Referee response for version 2

Akihiko Nakano 1, Daisuke Miyashiro 1

It was a kind of surprising outcome, but anyway it was good the SVI adequately addressed the problems. We approve that the authors' revisions are reasonable.

We have read this submission. We believe that we have an appropriate level of expertise to confirm that it is of an acceptable scientific standard.

F1000Res. 2017 Jun 26. doi: 10.5256/f1000research.12718.r23779

Referee response for version 1

Vladimir Denic 1, Nicholas Weir 2

In this manuscript, Day et al. provide a protocol for preventing signal loss resulting from deconvolution of low-intensity fluorescence microscopy images by the Huygens deconvolution software. The authors convincingly demonstrate that image pre-processing using a Gaussian filter prevents loss of low-intensity fluorescent objects in the deconvolved image. Their method is well-described except for the omission of a few details (see below). Their experimental validation demonstrates the power of the method but might be further strengthened by small additional experiments that confirm a one-to-one correspondence between low-intensity structures derived by their image processing and the same structures derived by detection of higher-intensity signals.

Description of methods:

The authors clearly describe the rationale for their method and how it fits with pre-existing deconvolution technologies. The flow of their analysis pipeline is generally well-described, though some important details are left out:

  1. How is the standard deviation (sigma) of the Gaussian filter determined? Is it empirically optimized to produce minimal loss of signal? After optimization for one image, can the same sigma be reliably applied to other images from the same dataset with consistent results?

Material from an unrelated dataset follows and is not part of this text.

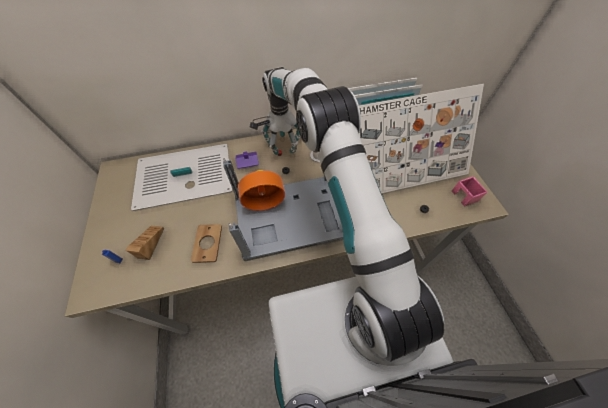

  2. The authors should address possible artifacts that may arise from spreading fluorescence detected by an SPC to adjacent pixels. Is it appropriate to artificially spread photons from single pixels to adjacent regions that may not contain excited fluorophores? How does this relate point-spread fluorescence of multiple photons to adjacent regions in high-intensity images?

 

Figures 3-4 contain all essential information for intepretation of the figure and do not require additional work. Minor adjustments are recommented for Figures 1 and 2, and a small additional experiment is recommended for Figure 1:

Figure 1:

  • Because of mobility of imaged structures within the cell, it is difficult to fully ascertain whether blurring and deconvolution of low-intensity fluorescence results in the appearance of biologically relevant structures or artificial creation of structures from background noise. This issue could in principle be resolved by: 1. repeating the experiment in Figure 1 with fixed cells in which the structures are immobile, allowing more direct comparison between visualized structures with 8 scans vs. 1 scan; or (to avoid potential cell fixation artifacts introduced by the above approach) 2. a high-abundance protein that colocalizes with the dim structures could be fluorescently labeled in a second channel and co-visualized (alternatively, a second copy of the same protein could be fused to a bright fluor). This would help validate the expection that the blurred, deconvolved weak signal co-localizes with a stronger marker for the same structure.

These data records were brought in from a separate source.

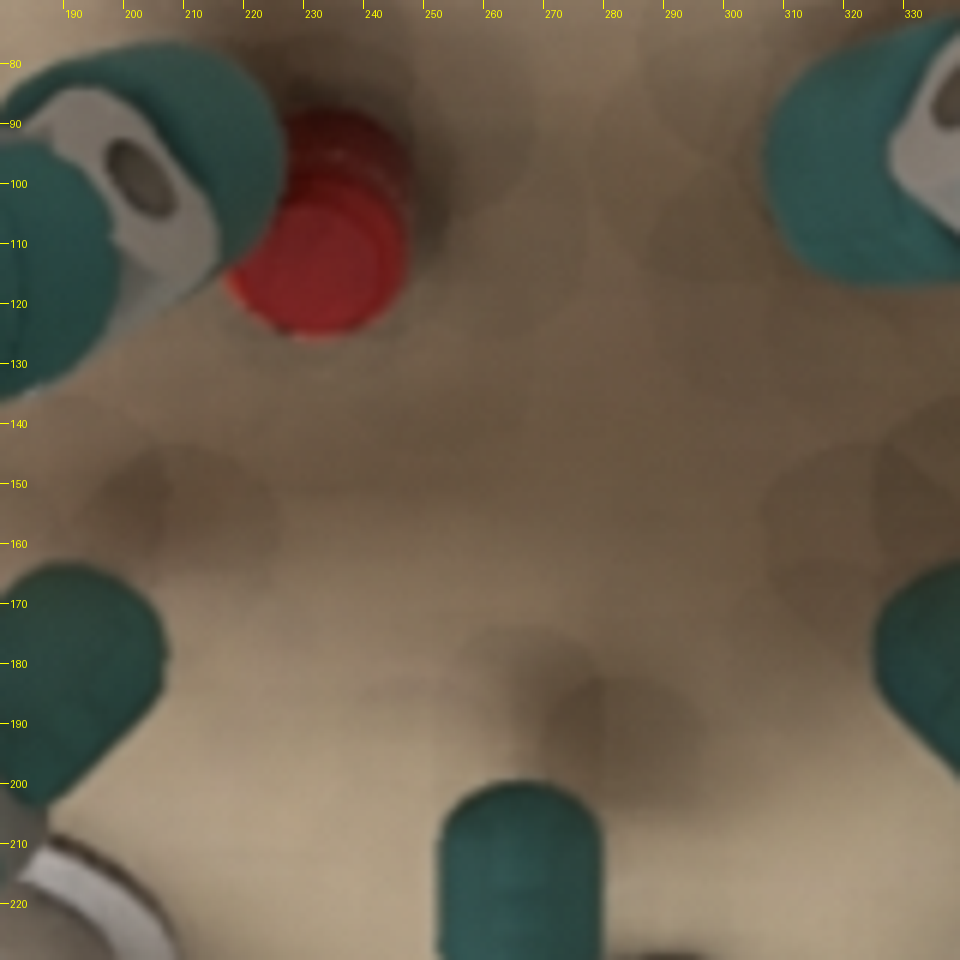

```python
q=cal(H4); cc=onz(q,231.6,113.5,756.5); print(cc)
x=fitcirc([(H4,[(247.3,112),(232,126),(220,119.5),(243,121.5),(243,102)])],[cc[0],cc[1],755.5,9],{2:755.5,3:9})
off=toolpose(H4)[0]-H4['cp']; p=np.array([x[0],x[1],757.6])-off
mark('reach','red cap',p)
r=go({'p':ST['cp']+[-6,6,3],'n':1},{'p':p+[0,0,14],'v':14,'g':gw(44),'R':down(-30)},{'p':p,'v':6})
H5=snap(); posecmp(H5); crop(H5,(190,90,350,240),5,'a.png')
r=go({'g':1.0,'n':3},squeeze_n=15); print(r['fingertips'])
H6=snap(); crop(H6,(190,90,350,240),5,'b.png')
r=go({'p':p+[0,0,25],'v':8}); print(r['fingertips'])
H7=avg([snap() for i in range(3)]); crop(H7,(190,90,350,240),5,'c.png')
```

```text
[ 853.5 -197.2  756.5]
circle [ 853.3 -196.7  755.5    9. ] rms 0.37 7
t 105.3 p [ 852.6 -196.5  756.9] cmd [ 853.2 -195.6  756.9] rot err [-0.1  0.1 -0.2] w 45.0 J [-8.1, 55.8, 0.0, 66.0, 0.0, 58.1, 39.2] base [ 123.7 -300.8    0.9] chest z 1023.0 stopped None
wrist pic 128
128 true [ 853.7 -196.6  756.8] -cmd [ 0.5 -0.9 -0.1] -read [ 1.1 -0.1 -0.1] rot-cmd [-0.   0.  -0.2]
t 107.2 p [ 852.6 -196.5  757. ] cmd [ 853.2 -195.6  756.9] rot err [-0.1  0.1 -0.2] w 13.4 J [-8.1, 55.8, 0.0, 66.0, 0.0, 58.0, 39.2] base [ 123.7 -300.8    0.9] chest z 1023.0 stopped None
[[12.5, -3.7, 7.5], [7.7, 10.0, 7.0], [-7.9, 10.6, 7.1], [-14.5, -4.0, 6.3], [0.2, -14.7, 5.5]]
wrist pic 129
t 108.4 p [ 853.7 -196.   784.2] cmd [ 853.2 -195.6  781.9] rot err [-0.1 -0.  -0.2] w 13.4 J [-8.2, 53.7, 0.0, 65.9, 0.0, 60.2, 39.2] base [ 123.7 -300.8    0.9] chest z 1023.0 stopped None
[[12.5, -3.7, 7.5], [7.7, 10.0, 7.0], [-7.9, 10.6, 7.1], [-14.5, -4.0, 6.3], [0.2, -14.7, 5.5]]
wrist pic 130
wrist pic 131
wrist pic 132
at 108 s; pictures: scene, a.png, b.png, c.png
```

  • Blurred, pre-deconvolution intermediate images should be shown for both the high-intensity (8 scans) and low-intensity (1 scan) images.

Figure 2:

  • Blurred, pre-deconvolution intermediate images should be shown as indicated for Figure 1.

We have read this submission. We believe that we have an appropriate level of expertise to confirm that it is of an acceptable scientific standard.

F1000Res. 2017 Aug 2.
Benjamin Glick 1

Thanks to the referees for their thoughtful feedback. Please also see the Notes to Readers for an explanation of how we approached this revision.

1) The radius (sigma) value for the Gaussian blur was optimized empirically. We found that a radius of 0.75 – 1.00 pixels worked well for a variety of real and simulated confocal images. This point has been clarified in the text.

2) The pixel size in our images was 80 nm, which is below the resolution limit of the confocal system (~200 nm). With stronger signals, the photons from a fluorescent point source would be spread over multiple pixels. Therefore, our Gaussian blur prefilter generates patterns akin to those seen with well-sampled images.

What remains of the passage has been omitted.